One appeared in 1938: the electron microscope, in which beams of electrons are focused sharply enough to take photographs of objects less than a millionth of an inch across. This made many virus particles visualizable—and another Rockefeller fellow had something to visualize. Indiana-born Wendell Stanley went back to Beijerinck's favorite, the tobacco mosaic virus, or TMV, and spent years in a Princeton laboratory cooking down a ton of sickly tobacco leaves, filtering and re-filtering, dissolving and redissolving, until he had isolated the cause of this economically costly disease. What he had to show for years of imaginative perseverance was about a teaspoonful of white crystals that looked no more impressive than powdered sugar.

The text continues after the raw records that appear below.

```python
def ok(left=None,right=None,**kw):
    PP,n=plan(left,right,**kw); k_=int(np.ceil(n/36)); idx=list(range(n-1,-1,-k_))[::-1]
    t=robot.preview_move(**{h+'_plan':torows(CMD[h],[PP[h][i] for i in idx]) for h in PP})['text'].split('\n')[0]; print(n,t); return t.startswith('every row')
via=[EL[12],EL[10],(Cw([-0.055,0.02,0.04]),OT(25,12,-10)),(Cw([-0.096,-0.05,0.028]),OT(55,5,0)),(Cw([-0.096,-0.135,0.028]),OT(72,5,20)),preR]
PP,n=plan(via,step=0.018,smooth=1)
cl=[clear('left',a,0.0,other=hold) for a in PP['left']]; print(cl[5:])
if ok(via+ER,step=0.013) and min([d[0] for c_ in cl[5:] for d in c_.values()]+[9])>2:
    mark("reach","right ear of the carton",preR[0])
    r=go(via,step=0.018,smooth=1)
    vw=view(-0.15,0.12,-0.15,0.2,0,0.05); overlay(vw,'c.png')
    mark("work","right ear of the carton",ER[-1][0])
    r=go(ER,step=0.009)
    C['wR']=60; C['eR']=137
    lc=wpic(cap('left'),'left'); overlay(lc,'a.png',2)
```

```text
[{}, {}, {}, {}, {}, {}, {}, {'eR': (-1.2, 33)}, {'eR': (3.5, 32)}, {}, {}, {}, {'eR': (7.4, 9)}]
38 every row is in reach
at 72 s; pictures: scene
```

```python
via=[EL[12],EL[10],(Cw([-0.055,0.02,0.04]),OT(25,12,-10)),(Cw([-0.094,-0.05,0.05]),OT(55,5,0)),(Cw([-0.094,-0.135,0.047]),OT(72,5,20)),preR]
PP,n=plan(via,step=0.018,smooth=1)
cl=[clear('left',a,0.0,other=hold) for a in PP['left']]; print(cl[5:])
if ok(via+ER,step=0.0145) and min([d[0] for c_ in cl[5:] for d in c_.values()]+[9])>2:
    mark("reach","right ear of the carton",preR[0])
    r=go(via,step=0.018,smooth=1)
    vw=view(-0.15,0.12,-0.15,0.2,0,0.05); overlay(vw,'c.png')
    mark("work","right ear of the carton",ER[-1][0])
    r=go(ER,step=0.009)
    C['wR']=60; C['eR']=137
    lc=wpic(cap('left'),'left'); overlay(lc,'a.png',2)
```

It was pure TMV, and the feat won Stanley a Nobel Prize in chemistry.
Stanley thus gave a crystal-clear answer to the question: What is TMV? Electron micrographs showed thin rod-shaped crystals, little more than a hundred-thousandth of an inch long. This answer raised an intriguing new question. Is a virus animate or inanimate, living or dead, animal or mineral? Dr. Stanley's way out of the dilemma is to broaden the definition of "living'' to include any particles that are capable of reproducing or replicating themselves. That covers viruses.